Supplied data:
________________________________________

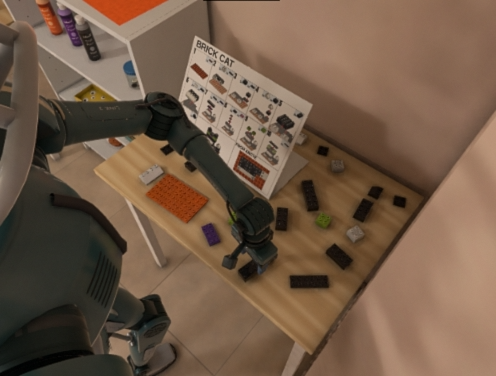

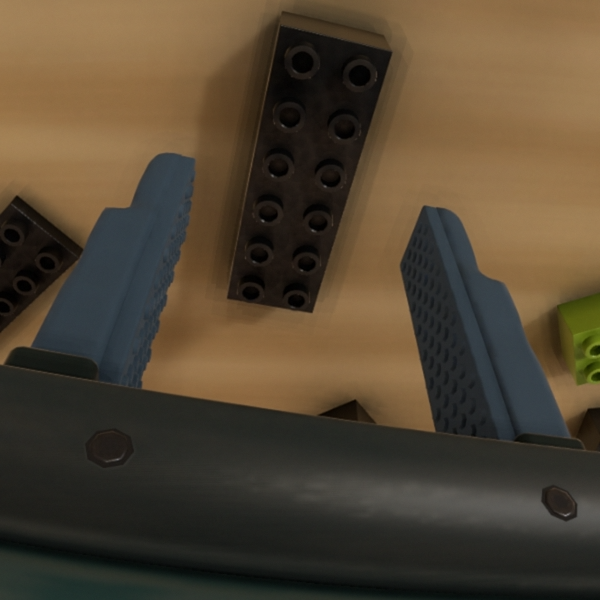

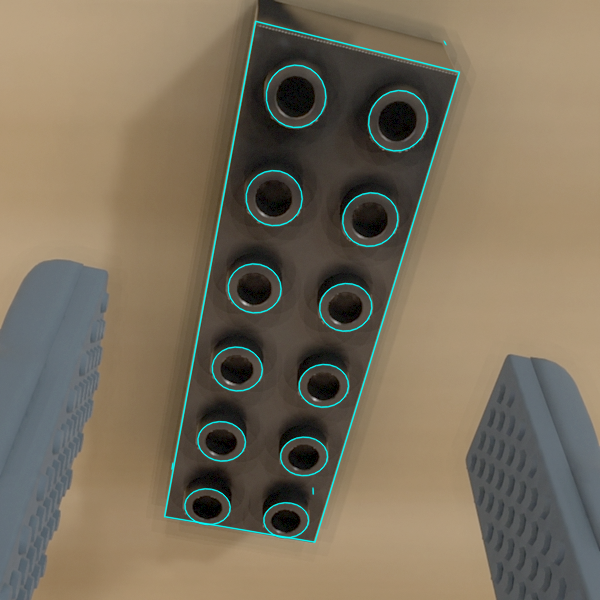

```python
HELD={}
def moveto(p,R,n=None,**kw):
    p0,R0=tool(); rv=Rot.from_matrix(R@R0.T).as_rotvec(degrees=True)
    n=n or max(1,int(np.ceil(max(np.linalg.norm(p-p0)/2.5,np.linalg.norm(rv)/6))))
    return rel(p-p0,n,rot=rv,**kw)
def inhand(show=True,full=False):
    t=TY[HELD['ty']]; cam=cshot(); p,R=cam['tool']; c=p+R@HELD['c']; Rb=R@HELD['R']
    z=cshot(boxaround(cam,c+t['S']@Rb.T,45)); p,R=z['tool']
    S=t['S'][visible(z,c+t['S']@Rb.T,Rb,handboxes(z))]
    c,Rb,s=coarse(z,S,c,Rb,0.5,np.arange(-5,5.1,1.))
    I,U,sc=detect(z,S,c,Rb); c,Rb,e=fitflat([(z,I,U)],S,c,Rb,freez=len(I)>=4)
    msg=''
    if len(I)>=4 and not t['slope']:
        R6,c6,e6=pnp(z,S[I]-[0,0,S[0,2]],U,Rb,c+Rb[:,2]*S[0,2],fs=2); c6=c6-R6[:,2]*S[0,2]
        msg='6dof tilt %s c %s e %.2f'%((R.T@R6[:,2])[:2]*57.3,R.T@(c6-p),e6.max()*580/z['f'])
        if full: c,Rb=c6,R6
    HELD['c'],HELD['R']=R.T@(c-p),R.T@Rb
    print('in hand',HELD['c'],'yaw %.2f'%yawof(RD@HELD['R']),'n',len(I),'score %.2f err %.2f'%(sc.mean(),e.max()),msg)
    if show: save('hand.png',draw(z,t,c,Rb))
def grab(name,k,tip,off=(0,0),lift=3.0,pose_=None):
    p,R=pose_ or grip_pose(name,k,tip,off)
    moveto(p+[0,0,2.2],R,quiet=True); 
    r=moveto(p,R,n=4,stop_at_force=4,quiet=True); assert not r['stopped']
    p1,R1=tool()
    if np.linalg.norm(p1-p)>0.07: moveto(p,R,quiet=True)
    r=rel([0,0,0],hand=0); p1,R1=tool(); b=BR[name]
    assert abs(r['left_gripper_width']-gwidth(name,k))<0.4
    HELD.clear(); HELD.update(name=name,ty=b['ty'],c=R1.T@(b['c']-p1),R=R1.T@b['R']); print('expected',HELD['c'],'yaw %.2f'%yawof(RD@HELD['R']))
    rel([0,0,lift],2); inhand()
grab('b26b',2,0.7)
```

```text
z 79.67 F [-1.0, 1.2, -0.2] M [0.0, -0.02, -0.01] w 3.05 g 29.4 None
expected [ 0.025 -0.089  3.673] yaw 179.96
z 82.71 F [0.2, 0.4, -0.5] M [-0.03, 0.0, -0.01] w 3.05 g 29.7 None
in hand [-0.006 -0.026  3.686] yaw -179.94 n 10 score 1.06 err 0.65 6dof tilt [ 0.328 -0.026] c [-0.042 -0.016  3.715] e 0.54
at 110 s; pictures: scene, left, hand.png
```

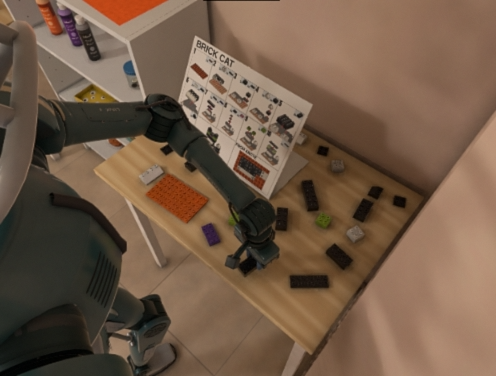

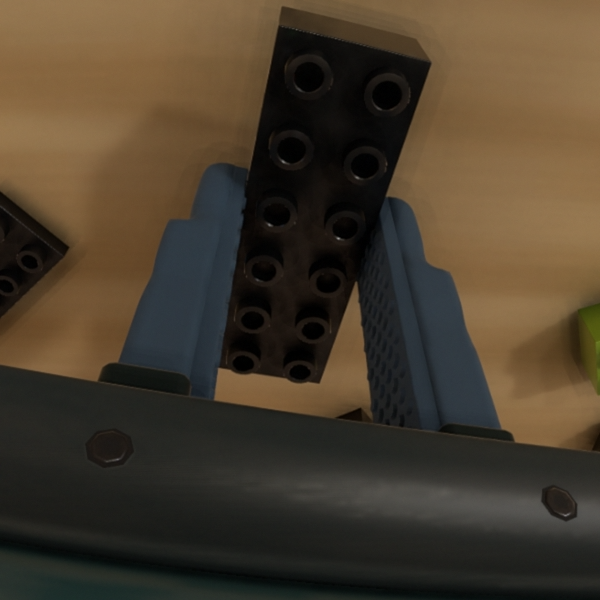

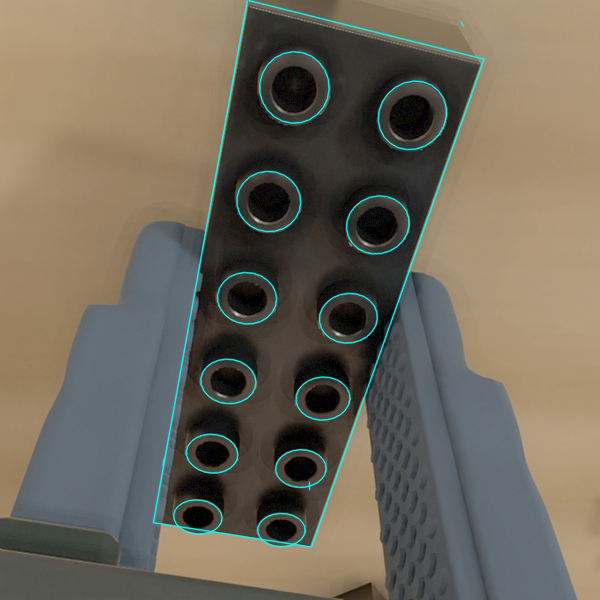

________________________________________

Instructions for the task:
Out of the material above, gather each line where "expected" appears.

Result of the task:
    HELD.clear(); HELD.update(name=name,ty=b['ty'],c=R1.T@(b['c']-p1),R=R1.T@b['R']); print('expected',HELD['c'],'yaw %.2f'%yawof(RD@HELD['R']))
expected [ 0.025 -0.089  3.673] yaw 179.96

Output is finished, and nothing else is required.